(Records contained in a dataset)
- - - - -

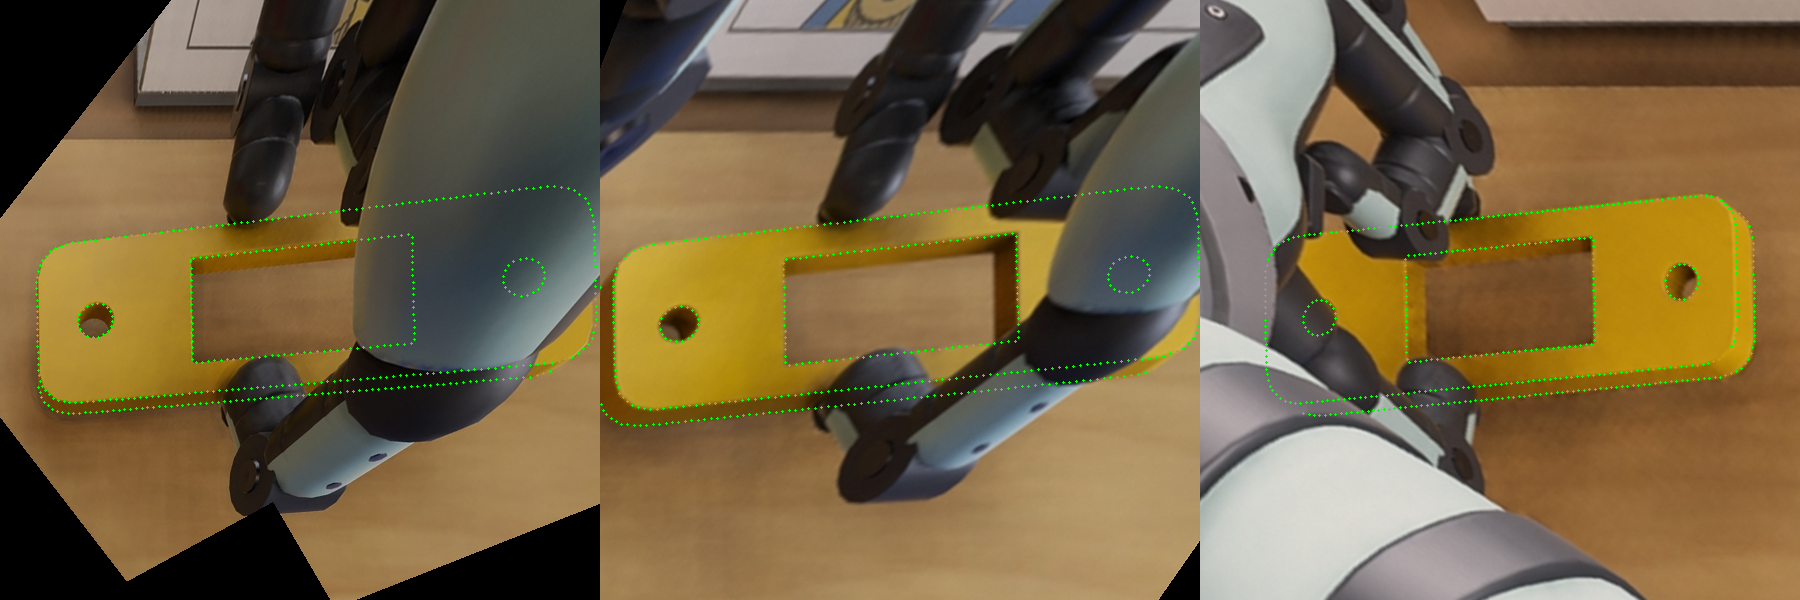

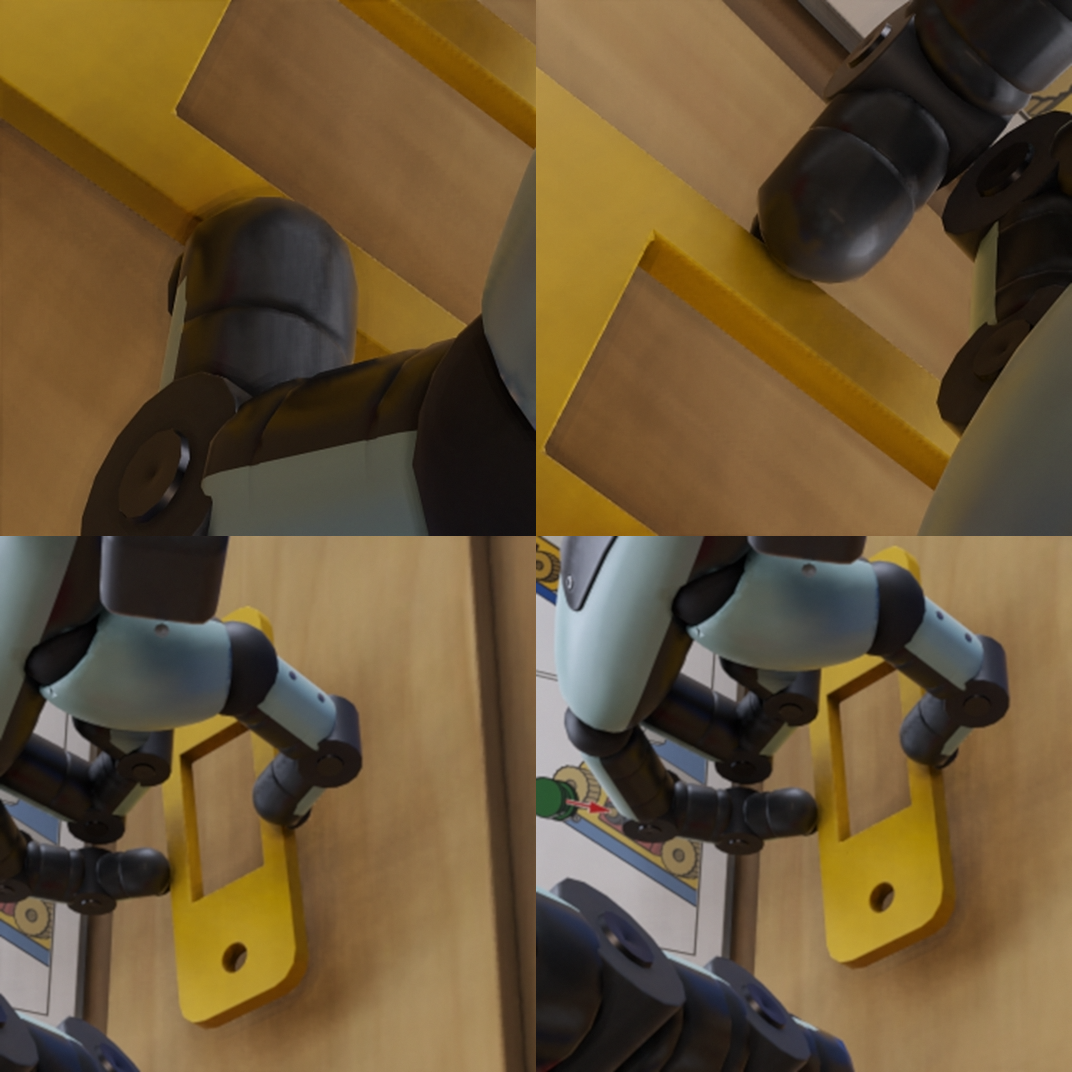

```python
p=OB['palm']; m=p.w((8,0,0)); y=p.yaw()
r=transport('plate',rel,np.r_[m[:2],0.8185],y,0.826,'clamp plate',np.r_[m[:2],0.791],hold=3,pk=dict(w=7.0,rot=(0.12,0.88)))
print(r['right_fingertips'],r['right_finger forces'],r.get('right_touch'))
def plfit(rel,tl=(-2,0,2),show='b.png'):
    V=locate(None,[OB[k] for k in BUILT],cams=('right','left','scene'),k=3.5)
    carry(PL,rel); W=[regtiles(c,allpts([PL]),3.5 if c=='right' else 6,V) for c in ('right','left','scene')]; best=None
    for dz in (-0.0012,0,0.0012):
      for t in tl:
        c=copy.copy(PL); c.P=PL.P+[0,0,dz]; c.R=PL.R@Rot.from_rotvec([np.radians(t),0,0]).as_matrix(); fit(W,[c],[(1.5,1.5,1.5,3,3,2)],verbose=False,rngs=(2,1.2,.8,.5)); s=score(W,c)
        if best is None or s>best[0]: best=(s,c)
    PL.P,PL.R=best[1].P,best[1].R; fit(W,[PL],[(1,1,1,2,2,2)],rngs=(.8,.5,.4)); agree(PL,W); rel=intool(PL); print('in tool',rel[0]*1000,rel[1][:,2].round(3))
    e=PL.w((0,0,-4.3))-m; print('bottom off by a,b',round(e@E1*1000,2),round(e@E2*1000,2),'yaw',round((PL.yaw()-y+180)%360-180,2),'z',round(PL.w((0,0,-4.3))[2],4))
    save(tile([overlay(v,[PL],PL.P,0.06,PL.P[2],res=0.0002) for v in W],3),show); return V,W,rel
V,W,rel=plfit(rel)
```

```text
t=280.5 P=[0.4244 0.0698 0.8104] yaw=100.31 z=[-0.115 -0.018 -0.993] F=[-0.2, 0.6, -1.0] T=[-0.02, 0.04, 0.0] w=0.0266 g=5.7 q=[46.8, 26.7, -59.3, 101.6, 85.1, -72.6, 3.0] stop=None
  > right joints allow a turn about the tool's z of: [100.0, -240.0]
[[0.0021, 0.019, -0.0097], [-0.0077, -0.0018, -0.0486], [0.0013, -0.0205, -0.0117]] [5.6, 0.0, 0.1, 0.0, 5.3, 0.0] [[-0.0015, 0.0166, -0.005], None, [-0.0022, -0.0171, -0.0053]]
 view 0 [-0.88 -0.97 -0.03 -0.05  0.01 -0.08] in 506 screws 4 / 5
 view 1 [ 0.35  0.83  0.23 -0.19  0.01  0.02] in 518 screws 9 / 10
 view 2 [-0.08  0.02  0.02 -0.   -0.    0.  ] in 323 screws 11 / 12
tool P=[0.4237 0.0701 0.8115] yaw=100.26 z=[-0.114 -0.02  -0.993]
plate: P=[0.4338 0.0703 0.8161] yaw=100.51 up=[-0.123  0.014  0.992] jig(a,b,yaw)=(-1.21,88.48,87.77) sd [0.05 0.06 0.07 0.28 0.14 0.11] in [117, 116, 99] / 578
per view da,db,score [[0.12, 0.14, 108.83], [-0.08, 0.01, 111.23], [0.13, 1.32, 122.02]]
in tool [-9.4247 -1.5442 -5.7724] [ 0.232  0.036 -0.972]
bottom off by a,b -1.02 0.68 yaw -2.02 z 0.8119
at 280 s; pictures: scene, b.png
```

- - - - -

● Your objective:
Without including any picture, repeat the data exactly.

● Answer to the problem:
```python
p=OB['palm']; m=p.w((8,0,0)); y=p.yaw()
r=transport('plate',rel,np.r_[m[:2],0.8185],y,0.826,'clamp plate',np.r_[m[:2],0.791],hold=3,pk=dict(w=7.0,rot=(0.12,0.88)))
print(r['right_fingertips'],r['right_finger forces'],r.get('right_touch'))
def plfit(rel,tl=(-2,0,2),show='b.png'):
    V=locate(None,[OB[k] for k in BUILT],cams=('right','left','scene'),k=3.5)
    carry(PL,rel); W=[regtiles(c,allpts([PL]),3.5 if c=='right' else 6,V) for c in ('right','left','scene')]; best=None
    for dz in (-0.0012,0,0.0012):
      for t in tl:
        c=copy.copy(PL); c.P=PL.P+[0,0,dz]; c.R=PL.R@Rot.from_rotvec([np.radians(t),0,0]).as_matrix(); fit(W,[c],[(1.5,1.5,1.5,3,3,2)],verbose=False,rngs=(2,1.2,.8,.5)); s=score(W,c)
        if best is None or s>best[0]: best=(s,c)
    PL.P,PL.R=best[1].P,best[1].R; fit(W,[PL],[(1,1,1,2,2,2)],rngs=(.8,.5,.4)); agree(PL,W); rel=intool(PL); print('in tool',rel[0]*1000,rel[1][:,2].round(3))
    e=PL.w((0,0,-4.3))-m; print('bottom off by a,b',round(e@E1*1000,2),round(e@E2*1000,2),'yaw',round((PL.yaw()-y+180)%360-180,2),'z',round(PL.w((0,0,-4.3))[2],4))
    save(tile([overlay(v,[PL],PL.P,0.06,PL.P[2],res=0.0002) for v in W],3),show); return V,W,rel
V,W,rel=plfit(rel)
```

```text
t=280.5 P=[0.4244 0.0698 0.8104] yaw=100.31 z=[-0.115 -0.018 -0.993] F=[-0.2, 0.6, -1.0] T=[-0.02, 0.04, 0.0] w=0.0266 g=5.7 q=[46.8, 26.7, -59.3, 101.6, 85.1, -72.6, 3.0] stop=None
  > right joints allow a turn about the tool's z of: [100.0, -240.0]
[[0.0021, 0.019, -0.0097], [-0.0077, -0.0018, -0.0486], [0.0013, -0.0205, -0.0117]] [5.6, 0.0, 0.1, 0.0, 5.3, 0.0] [[-0.0015, 0.0166, -0.005], None, [-0.0022, -0.0171, -0.0053]]
 view 0 [-0.88 -0.97 -0.03 -0.05  0.01 -0.08] in 506 screws 4 / 5
 view 1 [ 0.35  0.83  0.23 -0.19  0.01  0.02] in 518 screws 9 / 10
 view 2 [-0.08  0.02  0.02 -0.   -0.    0.  ] in 323 screws 11 / 12
tool P=[0.4237 0.0701 0.8115] yaw=100.26 z=[-0.114 -0.02  -0.993]
plate: P=[0.4338 0.0703 0.8161] yaw=100.51 up=[-0.123  0.014  0.992] jig(a,b,yaw)=(-1.21,88.48,87.77) sd [0.05 0.06 0.07 0.28 0.14 0.11] in [117, 116, 99] / 578
per view da,db,score [[0.12, 0.14, 108.83], [-0.08, 0.01, 111.23], [0.13, 1.32, 122.02]]
in tool [-9.4247 -1.5442 -5.7724] [ 0.232  0.036 -0.972]
bottom off by a,b -1.02 0.68 yaw -2.02 z 0.8119
at 280 s; pictures: scene, b.png
```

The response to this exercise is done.